Codex Just Made Multi-Agent Communication Invisible — And That's a Good Thing

OpenAI's Codex CLI just shipped a quiet but seismic change to how its multi-agent system works. Starting with PR #26210 — merged into main on June 5 — every message passed between agents in MultiAgentV2 is now encrypted end-to-end through the Responses API. The parent agent no longer sees what it told its children. The children can't peek at each other's instructions. The entire inter-agent conversation has gone opaque, and privacy advocates are cheering.

What Actually Changed

Before this PR, Codex's multi-agent v2 routed agent instructions through plaintext tool arguments and inter-agent context. If you spawned a worker agent, the task description was visible in rollout history, trace logs, and debug surfaces. You could read exactly what the parent instructed the child to do.

Not anymore. Here's what the new message flow looks like:

  • The model calls a v2 tool (spawn_agent, send_message, followup_task) with a "message" argument — but that value is now ciphertext.
  • Codex stores the task as encrypted inter-agent communication: the "content" field is empty, and "encrypted_content" holds the ciphertext.
  • When building the recipient request, Codex forwards the ciphertext using a new "encrypted_content" input item type in the Responses API.
  • Only Responses decrypts it internally for the recipient model. No one else — not the developer, not the audit log, not the parent agent — can read it.

Privacy First, Debugging Second

The reasoning is straightforward: agent workflows are increasingly being used in sensitive environments — code review, financial analysis, internal tooling — where the content of inter-agent communication shouldn't be visible to anyone but the intended recipient. Making that content human-readable in logs was a liability waiting to be exploited.

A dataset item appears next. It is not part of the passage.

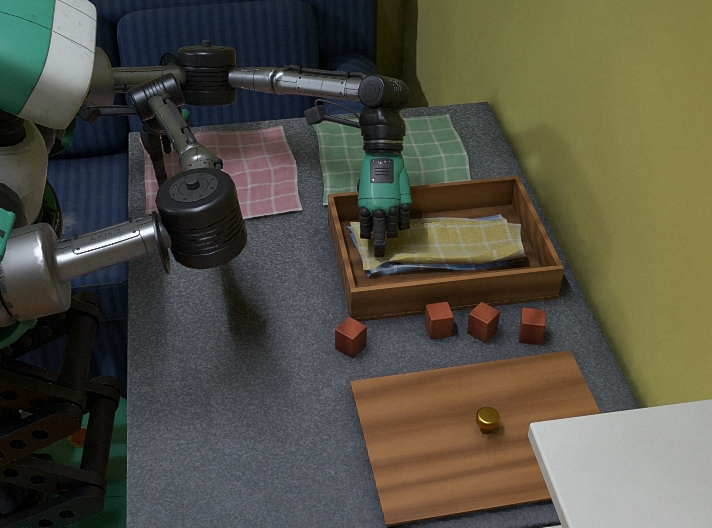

But the trade-off is real. The GitHub issue tracker already has developers raising concerns about the loss of auditability. Issue #28058, filed by ignatremizov, spells it out clearly: developers can no longer answer basic questions like "What task did this spawn_agent call give the child agent?" or "Why did a child thread exist when reviewing a rollout after the fact?"

The Bigger Picture

This move signals something bigger than just a security patch. It's OpenAI drawing a line in the sand: multi-agent systems are evolving from debugging curiosities into production infrastructure, and production infrastructure needs encryption-by-default. The days of transparent agent chit-chat are over.

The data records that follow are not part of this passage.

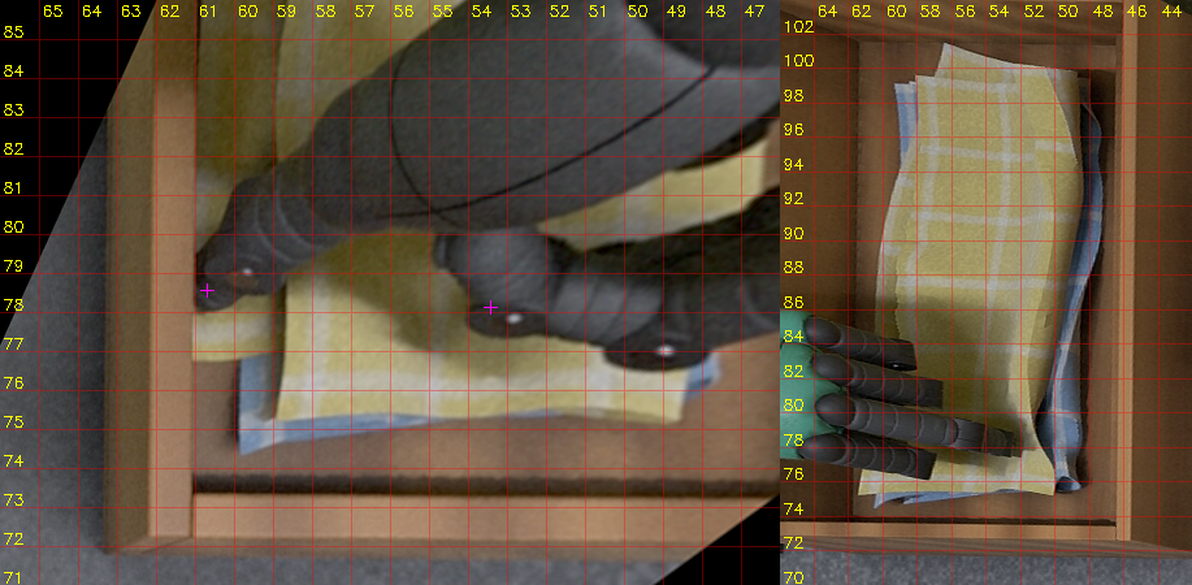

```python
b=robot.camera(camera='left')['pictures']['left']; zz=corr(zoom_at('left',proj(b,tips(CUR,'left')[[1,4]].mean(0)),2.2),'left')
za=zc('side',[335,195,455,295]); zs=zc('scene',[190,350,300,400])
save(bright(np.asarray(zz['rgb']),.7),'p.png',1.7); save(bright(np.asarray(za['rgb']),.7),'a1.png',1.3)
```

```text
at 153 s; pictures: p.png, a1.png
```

For developers building on Codex, this means adapting workflows. Debugging now requires explicit opt-in from the agent itself rather than passive log inspection. Trace reduction and parent-side audit surfaces need new approaches. But for everyone else — the users deploying AI agents in real-world environments — this is the kind of hardening that makes multi-agent systems viable outside of a sandbox.

What's Next

The PR landed with 4 commits, 22 passing checks out of 31, and a "regenerate" iteration before final merge. It's already live in any build post-0.137.0 with MultiAgentV2 enabled. If you haven't updated your Codex CLI yet, you're about to see your first encrypted agent handoff — and you won't be able to read a word of it.

That's exactly the point.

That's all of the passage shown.